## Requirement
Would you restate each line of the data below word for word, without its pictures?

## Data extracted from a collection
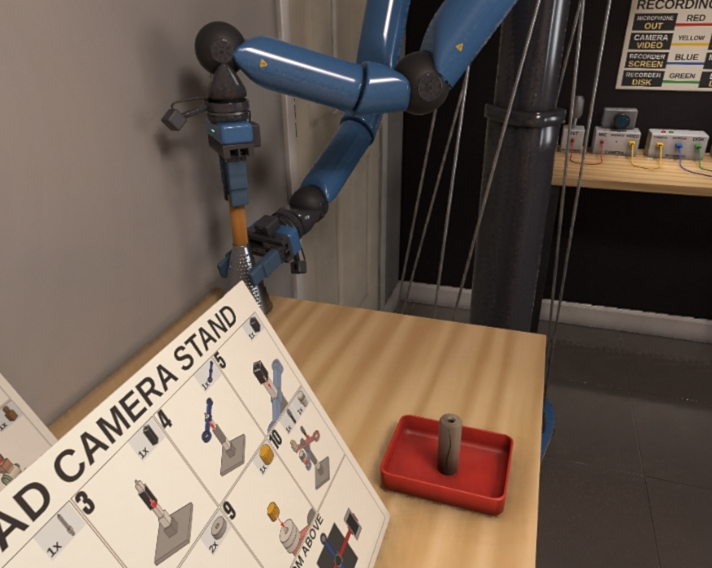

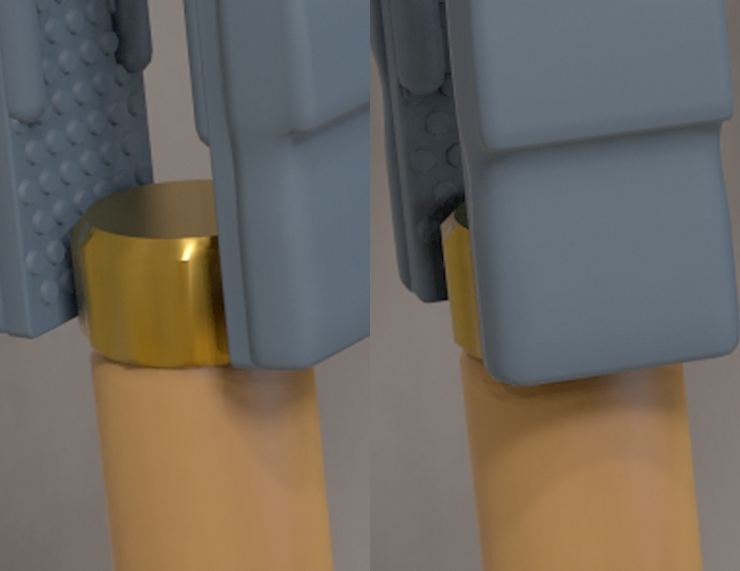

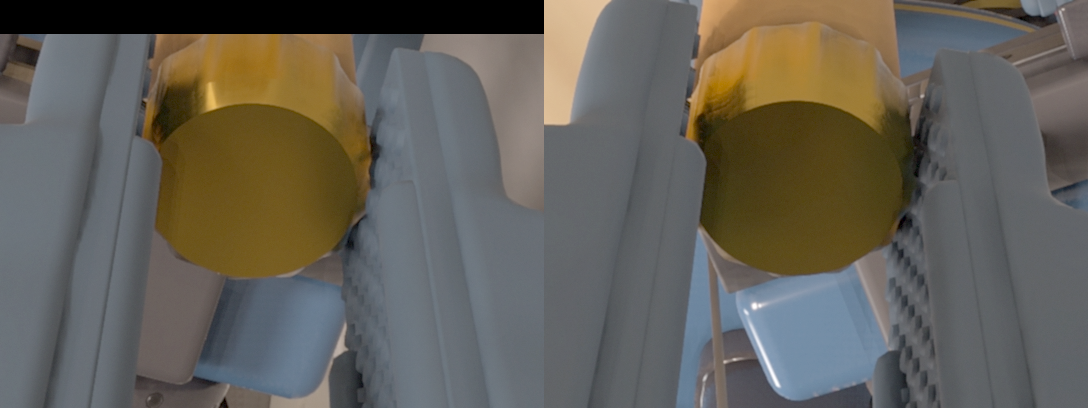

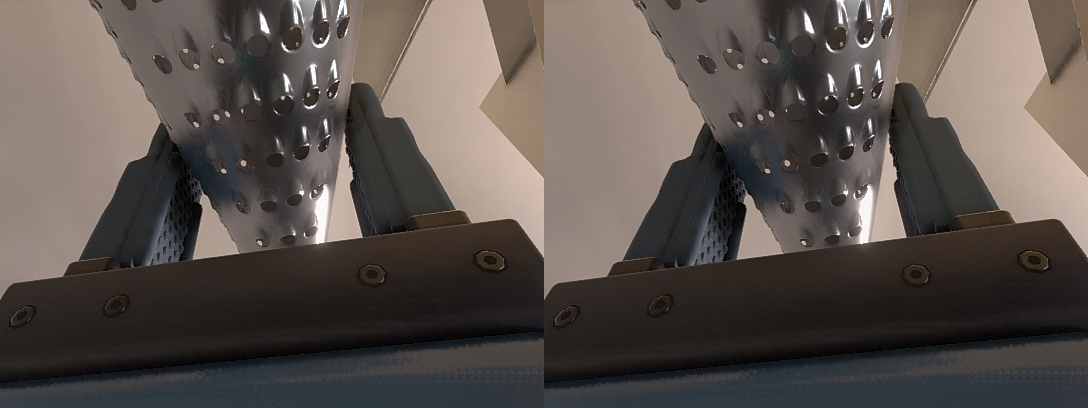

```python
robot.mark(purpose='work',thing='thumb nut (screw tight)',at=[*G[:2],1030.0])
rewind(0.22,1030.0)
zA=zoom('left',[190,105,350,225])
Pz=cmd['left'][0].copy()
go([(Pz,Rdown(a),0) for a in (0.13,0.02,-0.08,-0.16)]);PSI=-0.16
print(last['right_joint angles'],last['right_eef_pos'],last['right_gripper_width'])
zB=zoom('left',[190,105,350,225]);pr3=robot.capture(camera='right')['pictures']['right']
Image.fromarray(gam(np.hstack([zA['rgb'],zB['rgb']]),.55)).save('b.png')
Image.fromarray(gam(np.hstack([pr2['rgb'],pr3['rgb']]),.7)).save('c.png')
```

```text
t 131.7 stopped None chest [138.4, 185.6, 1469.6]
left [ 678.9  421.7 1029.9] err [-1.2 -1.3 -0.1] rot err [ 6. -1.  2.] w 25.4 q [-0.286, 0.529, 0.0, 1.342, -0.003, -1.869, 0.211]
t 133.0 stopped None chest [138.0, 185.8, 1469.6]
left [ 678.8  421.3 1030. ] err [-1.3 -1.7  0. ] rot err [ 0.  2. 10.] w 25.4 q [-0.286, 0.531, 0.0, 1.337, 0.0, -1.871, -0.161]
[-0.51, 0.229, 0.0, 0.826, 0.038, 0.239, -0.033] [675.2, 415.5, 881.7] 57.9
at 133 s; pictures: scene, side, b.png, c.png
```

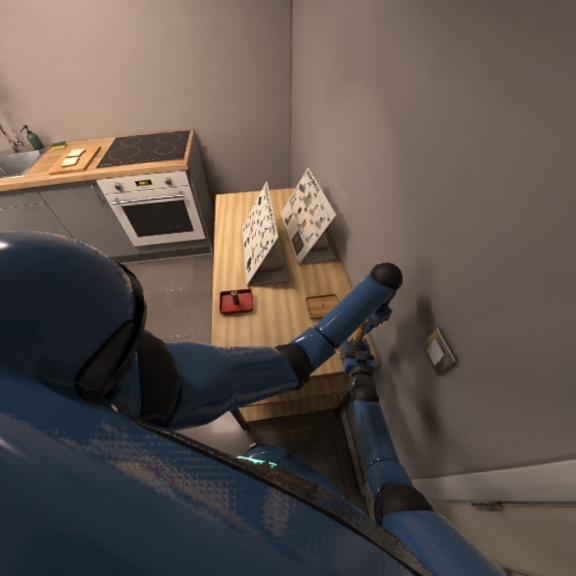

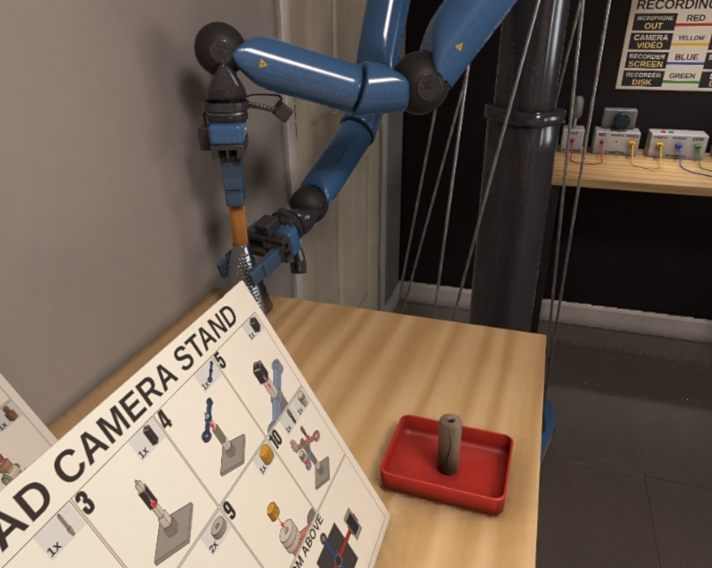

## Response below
```python
robot.mark(purpose='work',thing='thumb nut (screw tight)',at=[*G[:2],1030.0])
rewind(0.22,1030.0)
zA=zoom('left',[190,105,350,225])
Pz=cmd['left'][0].copy()
go([(Pz,Rdown(a),0) for a in (0.13,0.02,-0.08,-0.16)]);PSI=-0.16
print(last['right_joint angles'],last['right_eef_pos'],last['right_gripper_width'])
zB=zoom('left',[190,105,350,225]);pr3=robot.capture(camera='right')['pictures']['right']
Image.fromarray(gam(np.hstack([zA['rgb'],zB['rgb']]),.55)).save('b.png')
Image.fromarray(gam(np.hstack([pr2['rgb'],pr3['rgb']]),.7)).save('c.png')
```

```text
t 131.7 stopped None chest [138.4, 185.6, 1469.6]
left [ 678.9  421.7 1029.9] err [-1.2 -1.3 -0.1] rot err [ 6. -1.  2.] w 25.4 q [-0.286, 0.529, 0.0, 1.342, -0.003, -1.869, 0.211]
t 133.0 stopped None chest [138.0, 185.8, 1469.6]
left [ 678.8  421.3 1030. ] err [-1.3 -1.7  0. ] rot err [ 0.  2. 10.] w 25.4 q [-0.286, 0.531, 0.0, 1.337, 0.0, -1.871, -0.161]
[-0.51, 0.229, 0.0, 0.826, 0.038, 0.239, -0.033] [675.2, 415.5, 881.7] 57.9
at 133 s; pictures: scene, side, b.png, c.png
```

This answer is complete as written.